Effect of fiber treatments on the sisal fiber properties and fiber–matrix bond in cement based systems

Abstract This experimental research investigation aims to explain the influence of several treatments on the sisal fiber properties and bonding strength with a cement based matrix free of calcium hydroxide. Four different treatments were studied: hornification, alkali treatment with calcium hydroxide, polymer impregnation with styrene butadiene and a combination of hornification and polymer impregnation. Modifications in the sisal fiber structure were investigated by X-ray diffraction (XRD), thermogravimetric analysis (TGA), Fourier transform infra-red spectroscopy (FTIR) and scanning electron microscopy (SEM). Water absorption and direct tensile tests were performed on the fibers to determine the influence of the treatments on their physical and mechanical properties. In order to study the sisal fiber–matrix bond, pullout tests were performed in fiber embedment lengths of 5, 10, 25 and 50 mm.

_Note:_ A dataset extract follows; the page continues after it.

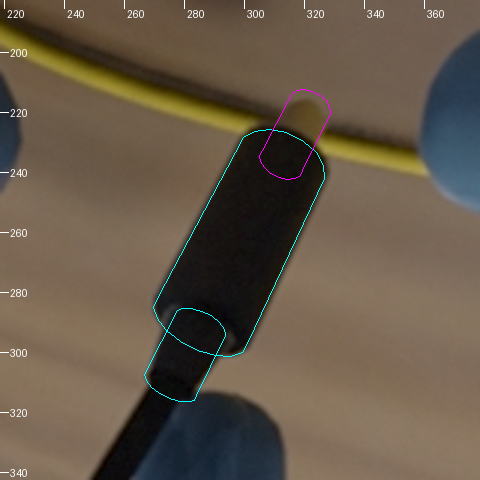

All applied treatments resulted in a reduction of the water absorption capacity and increase in tensile strength and stiffness. Significant improvements in the fiber–matrix interface were verified through the pullout test for the several used treatments. The hornification treatment increased the elastic and frictional bond, whereas the polymer and hybrid treatments resulted in a fiber slip-hardening behavior.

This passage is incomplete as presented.